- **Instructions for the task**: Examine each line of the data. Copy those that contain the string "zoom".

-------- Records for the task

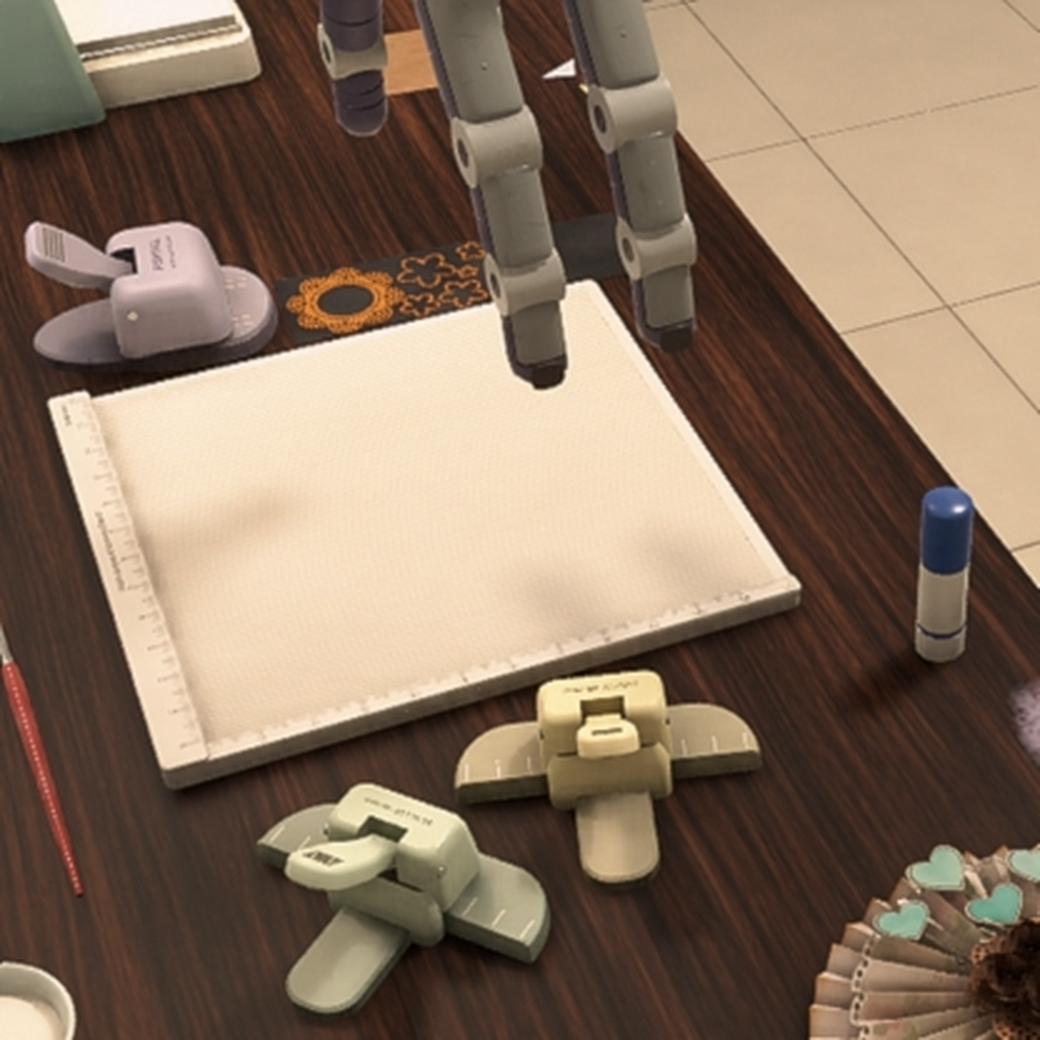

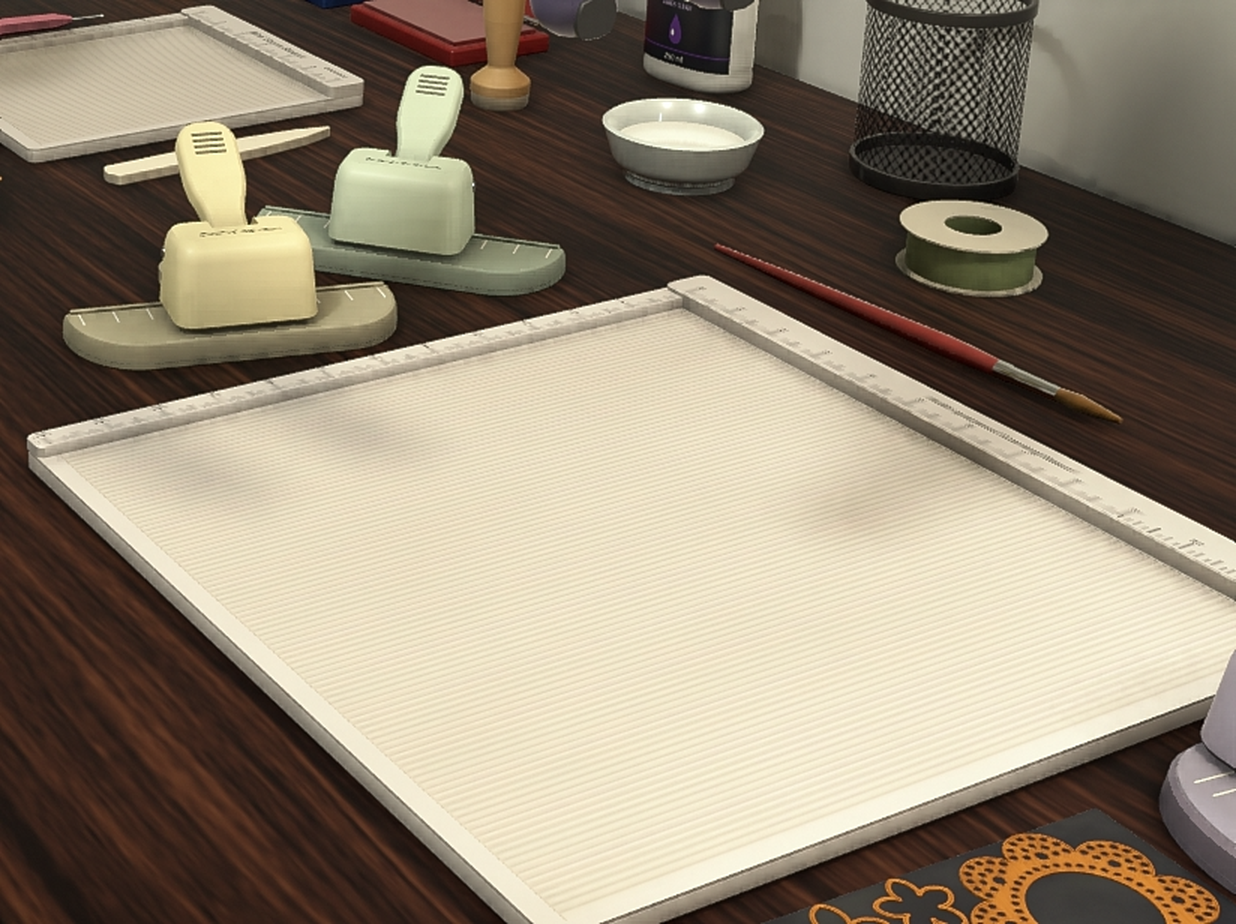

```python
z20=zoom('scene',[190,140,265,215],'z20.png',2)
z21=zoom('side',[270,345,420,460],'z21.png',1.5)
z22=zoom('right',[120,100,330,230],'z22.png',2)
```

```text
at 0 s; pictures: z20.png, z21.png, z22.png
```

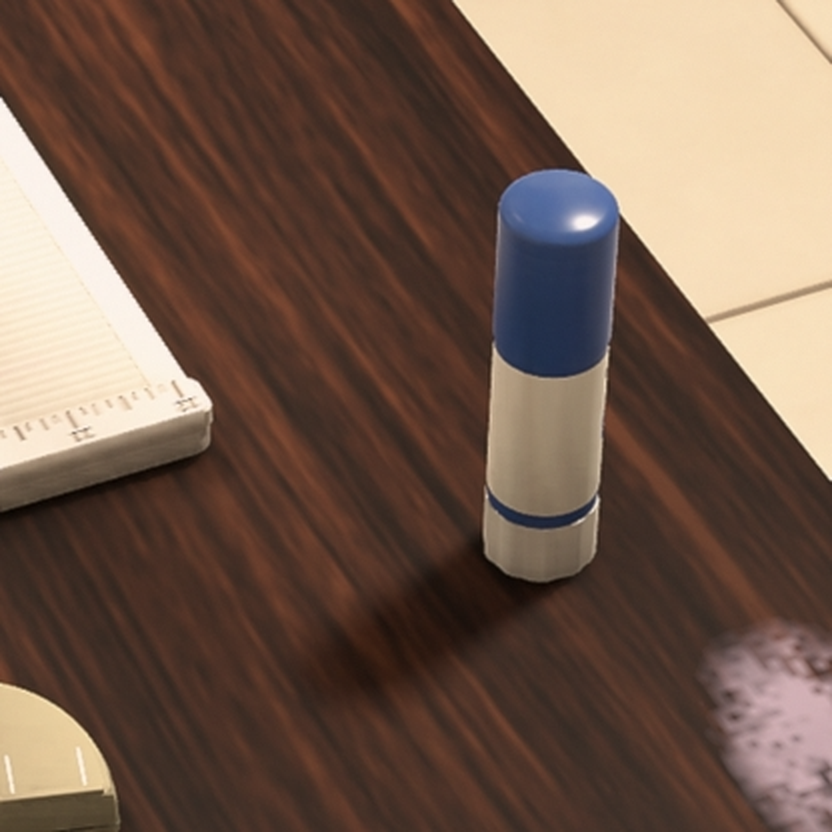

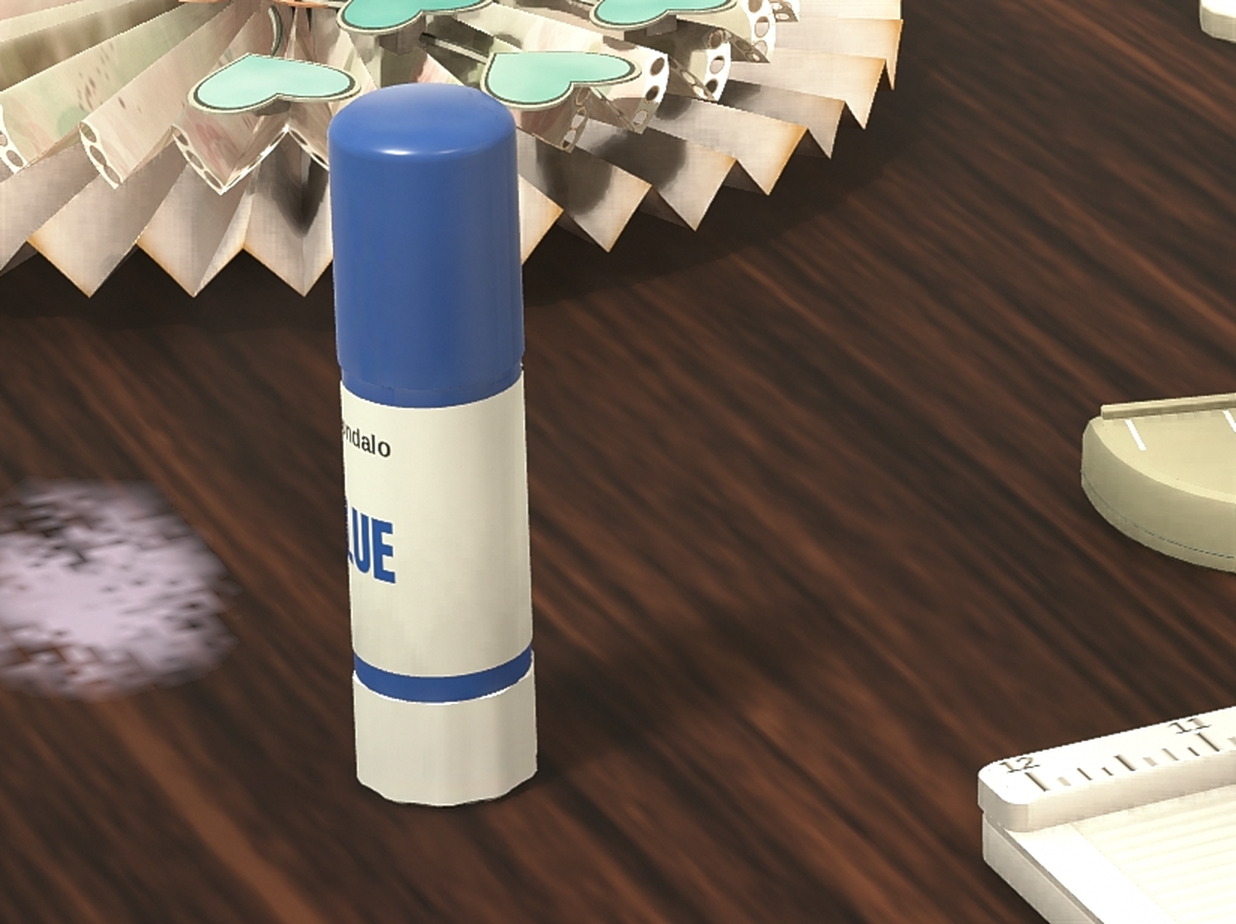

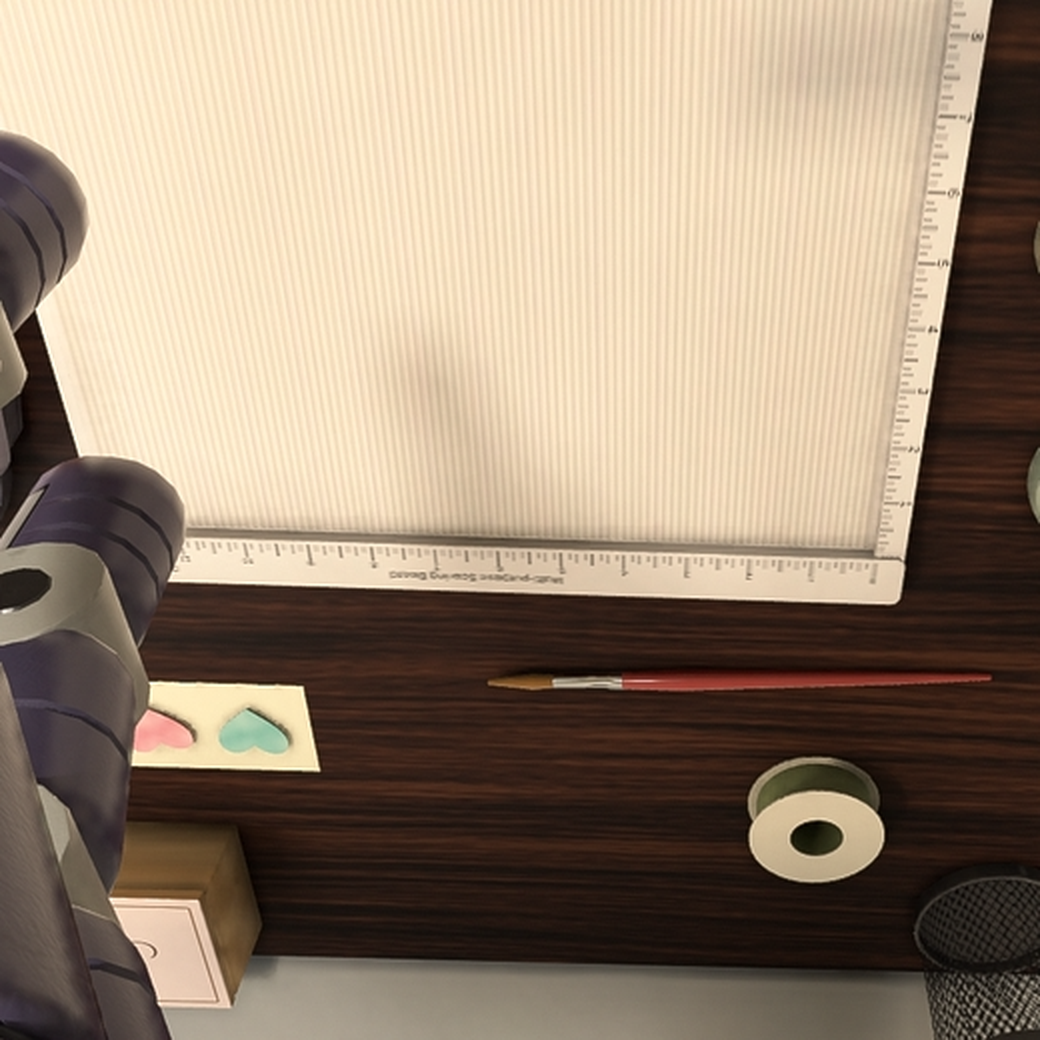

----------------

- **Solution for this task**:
z20=zoom('scene',[190,140,265,215],'z20.png',2)
z21=zoom('side',[270,345,420,460],'z21.png',1.5)
z22=zoom('right',[120,100,330,230],'z22.png',2)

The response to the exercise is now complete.